United States District Court, D. Colorado

September 19, 2017

CATHLEEN CARMODY, Plaintiffs,
v.
SHERIFF MIKE ENSMINGER, in his individual and official capacities, UNDERSHERIFF STANLEY BISHOP, in his individual capacity, CORPORAL FRANK SCOFIELD, in his individual capacity, DEPUTY ERIC VOIGT, in his individual capacity, CORRECTIONAL HEALTHCARE MANAGEMENT, INC., CORRECTIONAL HEALTHCARE COMPANIES, INC., CORRECT CARE SOLUTIONS, LLC, and NURSE SUSAN CAMPBELL in her individual capacity, Defendants.

          ORDER

          Philip A. Brimmer, United States District Judge

         This matter is before the Court on County Defendants' Motion for Partial Dismissal [Docket No. 26] filed by Defendants Sheriff Mike Ensminger, Undersheriff Stanley Bishop, Corporal Frank Scofield, and Deputy Eric Voigt (collectively, “County Defendants”); Correctional Healthcare Management, Inc.; Correctional Healthcare Companies, Inc.; and Correct Care Solutions, LLC's Motion to Dismiss in Lieu of Answer [Docket No. 28]; and Nurse Sue's Motion to Dismiss in Lieu of Answer [Docket No. 29] filed by defendant Nurse Susan Campbell.[1] The Court has jurisdiction pursuant to 28 U.S.C. § 1331.

         I. BACKGROUND[2]

         This suit arises from plaintiff Cathleen Carmody's fall while in custody at Teller County Detention Center. In September 2014, when plaintiff was sixty-three years old, she had hip replacement surgery. Docket No. 38 at 6, ¶ 24. Because of the surgery, plaintiff was told by her doctor to use a walker to aid her balance until she no longer needed it. Id., ¶ 25.

         On October 23, 2014, plaintiff was arrested for an alleged probation violation. Docket No. 38 at 6, ¶ 26. After appearing in court, plaintiff was taken to Teller County Detention Center. Id. The detention center is run by defendants Sheriff Mike Ensminger and Undersheriff Stanley Bishop, who set policy for the facility and determined the training of prison officials. Id. at 15, ¶ 79 and at 16, ¶¶ 82-83. Teller County had a contract with defendants Correctional Healthcare Management, Inc., Correctional Healthcare Companies, Inc., and Correct Care Solutions, LLC (collectively “CCS Defendants”) to provide medical staff and services at the detention center, including training of prison staff regarding medical care. Id. at 4-5, ¶¶ 17-21 and at 16, ¶ 81. At facilities that contract with CCS Defendants, including Teller County Detention Center, numerous inmates have suffered injuries as a result of inadequate medical care. Id. at 11-14, ¶¶ 58-69.
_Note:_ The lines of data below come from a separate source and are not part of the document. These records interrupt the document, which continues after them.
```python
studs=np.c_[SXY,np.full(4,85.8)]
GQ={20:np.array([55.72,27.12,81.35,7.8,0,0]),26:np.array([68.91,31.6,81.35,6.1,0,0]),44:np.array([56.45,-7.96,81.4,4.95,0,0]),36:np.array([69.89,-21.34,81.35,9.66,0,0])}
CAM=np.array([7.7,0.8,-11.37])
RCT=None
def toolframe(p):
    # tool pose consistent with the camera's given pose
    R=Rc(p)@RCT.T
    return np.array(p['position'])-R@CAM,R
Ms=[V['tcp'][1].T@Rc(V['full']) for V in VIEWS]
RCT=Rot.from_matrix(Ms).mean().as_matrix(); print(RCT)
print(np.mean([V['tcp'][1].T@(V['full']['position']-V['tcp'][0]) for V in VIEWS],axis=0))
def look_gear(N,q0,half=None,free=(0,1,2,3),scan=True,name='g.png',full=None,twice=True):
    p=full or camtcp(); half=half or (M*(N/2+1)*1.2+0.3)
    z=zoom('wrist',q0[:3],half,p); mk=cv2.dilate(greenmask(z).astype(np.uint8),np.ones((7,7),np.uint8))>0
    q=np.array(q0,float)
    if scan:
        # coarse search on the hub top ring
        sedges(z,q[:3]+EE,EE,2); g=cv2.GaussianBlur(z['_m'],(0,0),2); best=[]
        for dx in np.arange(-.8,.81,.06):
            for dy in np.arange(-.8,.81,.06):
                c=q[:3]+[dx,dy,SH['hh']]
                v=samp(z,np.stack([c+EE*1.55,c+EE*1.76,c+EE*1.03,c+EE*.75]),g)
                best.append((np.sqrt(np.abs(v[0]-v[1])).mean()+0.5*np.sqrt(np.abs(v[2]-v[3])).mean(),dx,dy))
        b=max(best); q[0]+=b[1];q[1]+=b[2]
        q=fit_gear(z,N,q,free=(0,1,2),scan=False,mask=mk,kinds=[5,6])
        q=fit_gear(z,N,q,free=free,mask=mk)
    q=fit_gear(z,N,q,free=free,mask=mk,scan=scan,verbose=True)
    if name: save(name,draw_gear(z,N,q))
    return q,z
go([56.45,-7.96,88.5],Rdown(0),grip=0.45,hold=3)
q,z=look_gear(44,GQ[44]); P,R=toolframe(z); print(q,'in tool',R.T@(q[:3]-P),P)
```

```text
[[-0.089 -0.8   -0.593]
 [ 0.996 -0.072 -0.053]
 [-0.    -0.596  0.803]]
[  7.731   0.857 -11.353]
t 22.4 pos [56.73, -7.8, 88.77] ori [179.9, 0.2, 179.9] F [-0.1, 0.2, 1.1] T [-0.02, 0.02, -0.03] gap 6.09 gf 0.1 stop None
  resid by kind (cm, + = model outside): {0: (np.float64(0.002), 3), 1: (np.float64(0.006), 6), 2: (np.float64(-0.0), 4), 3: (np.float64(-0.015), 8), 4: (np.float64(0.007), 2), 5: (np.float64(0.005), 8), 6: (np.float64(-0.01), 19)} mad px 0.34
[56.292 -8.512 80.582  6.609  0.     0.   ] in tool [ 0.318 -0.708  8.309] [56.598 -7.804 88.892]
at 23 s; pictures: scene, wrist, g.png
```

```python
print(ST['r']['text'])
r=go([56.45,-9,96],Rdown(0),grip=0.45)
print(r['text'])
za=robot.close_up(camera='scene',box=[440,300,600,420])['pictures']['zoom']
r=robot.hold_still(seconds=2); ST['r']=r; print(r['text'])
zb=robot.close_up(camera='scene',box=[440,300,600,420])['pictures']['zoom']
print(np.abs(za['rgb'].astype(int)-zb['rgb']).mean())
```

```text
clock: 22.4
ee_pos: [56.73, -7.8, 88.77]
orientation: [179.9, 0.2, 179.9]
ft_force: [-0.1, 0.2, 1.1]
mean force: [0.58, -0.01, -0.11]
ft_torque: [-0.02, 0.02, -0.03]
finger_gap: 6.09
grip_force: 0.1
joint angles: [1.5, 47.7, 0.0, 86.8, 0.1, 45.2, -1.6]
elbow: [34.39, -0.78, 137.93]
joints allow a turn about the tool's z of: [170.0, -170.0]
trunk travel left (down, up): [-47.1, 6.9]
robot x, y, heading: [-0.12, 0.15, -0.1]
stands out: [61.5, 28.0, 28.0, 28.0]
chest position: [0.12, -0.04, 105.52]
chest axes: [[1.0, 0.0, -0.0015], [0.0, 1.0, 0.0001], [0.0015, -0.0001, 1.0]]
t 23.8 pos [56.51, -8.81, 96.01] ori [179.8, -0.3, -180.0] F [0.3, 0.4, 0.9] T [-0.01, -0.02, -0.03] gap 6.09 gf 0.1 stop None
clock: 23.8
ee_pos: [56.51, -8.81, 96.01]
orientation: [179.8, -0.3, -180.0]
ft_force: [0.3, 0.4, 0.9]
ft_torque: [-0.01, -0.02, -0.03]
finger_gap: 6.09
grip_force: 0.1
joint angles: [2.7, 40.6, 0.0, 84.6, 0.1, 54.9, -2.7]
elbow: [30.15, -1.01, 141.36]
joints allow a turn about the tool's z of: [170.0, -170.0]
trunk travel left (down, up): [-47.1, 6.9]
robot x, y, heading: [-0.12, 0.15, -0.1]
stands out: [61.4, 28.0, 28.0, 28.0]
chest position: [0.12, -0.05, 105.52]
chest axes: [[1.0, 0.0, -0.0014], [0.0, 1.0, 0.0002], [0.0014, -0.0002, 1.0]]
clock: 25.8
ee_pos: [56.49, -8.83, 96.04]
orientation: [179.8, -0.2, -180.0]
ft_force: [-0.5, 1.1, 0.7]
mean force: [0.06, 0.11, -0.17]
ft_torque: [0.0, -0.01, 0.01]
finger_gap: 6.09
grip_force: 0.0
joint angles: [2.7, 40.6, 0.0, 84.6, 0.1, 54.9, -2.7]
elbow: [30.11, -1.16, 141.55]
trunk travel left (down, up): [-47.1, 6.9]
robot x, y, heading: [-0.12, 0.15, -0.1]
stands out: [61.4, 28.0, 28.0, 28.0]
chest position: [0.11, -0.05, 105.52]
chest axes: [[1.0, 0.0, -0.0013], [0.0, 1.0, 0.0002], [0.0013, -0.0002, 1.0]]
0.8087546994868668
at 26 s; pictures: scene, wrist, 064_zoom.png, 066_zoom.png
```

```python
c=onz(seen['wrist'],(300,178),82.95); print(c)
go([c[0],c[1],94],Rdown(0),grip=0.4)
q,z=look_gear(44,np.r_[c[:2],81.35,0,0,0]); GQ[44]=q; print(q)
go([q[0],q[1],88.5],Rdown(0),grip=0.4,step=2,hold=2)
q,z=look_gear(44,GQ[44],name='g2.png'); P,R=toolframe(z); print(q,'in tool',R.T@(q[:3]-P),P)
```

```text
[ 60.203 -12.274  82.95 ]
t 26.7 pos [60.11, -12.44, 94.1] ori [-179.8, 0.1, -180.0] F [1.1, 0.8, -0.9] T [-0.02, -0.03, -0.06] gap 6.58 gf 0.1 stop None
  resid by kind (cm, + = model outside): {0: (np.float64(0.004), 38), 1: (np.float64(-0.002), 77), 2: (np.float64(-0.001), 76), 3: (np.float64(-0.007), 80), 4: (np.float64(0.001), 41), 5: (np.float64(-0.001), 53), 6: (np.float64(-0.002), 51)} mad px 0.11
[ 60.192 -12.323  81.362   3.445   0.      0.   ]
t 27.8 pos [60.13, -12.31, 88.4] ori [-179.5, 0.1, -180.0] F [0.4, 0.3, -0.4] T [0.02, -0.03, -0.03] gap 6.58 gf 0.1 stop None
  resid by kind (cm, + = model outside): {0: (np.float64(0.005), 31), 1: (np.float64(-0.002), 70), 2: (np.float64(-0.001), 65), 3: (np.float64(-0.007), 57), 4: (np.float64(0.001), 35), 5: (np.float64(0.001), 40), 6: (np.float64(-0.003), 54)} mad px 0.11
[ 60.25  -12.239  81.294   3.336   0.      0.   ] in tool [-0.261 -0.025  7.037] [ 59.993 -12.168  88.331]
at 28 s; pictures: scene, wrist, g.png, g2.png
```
         When plaintiff arrived at the detention center for processing, defendant Corporal Frank Scofield approached plaintiff and, ignoring plaintiff's protests and inability to walk on her own, took away plaintiff's walker and told her that she was going to have to do without it. Id. at 6-7, ¶¶ 28-32. During her incarceration, plaintiff was only allowed to use her walker when her attorney visited and for court appearances. Id., ¶ 33. Because of her limited ability to walk, plaintiff stayed in her room most of the time and other inmates brought her food in her room. Id., ¶ 34.

         On October 27, 2014, plaintiff went to the dayroom to watch television and, while attempting to sit down, she lost her balance and fell on her back. Docket No. 38 at 8, ¶¶ 36-37. Defendants Nurse Susan Campbell and Deputy Eric Voigt responded to the scene. Id., ¶ 39. When plaintiff said she needed an ambulance, Nurse Campbell responded, “[w]e don't do that here.” Id., ¶¶ 39-40. Nurse Campbell and Deputy Voigt pulled plaintiff off the floor and took her back to her room. Id., ¶ 41. Nurse Campbell did not perform an examination of plaintiff, but she did give plaintiff more Tylenol. Id., ¶ 42.

         Plaintiff suffered constant, severe pain for the remainder of her incarceration. Docket No. 38 at 9, ¶ 43. On November 5, 2014, plaintiff was ordered released and, the next day, she was discharged from custody. Id., ¶¶ 45-47. Plaintiff continues to suffer chronic back pain that is only partially relieved with morphine. Id. at 10, ¶ 54.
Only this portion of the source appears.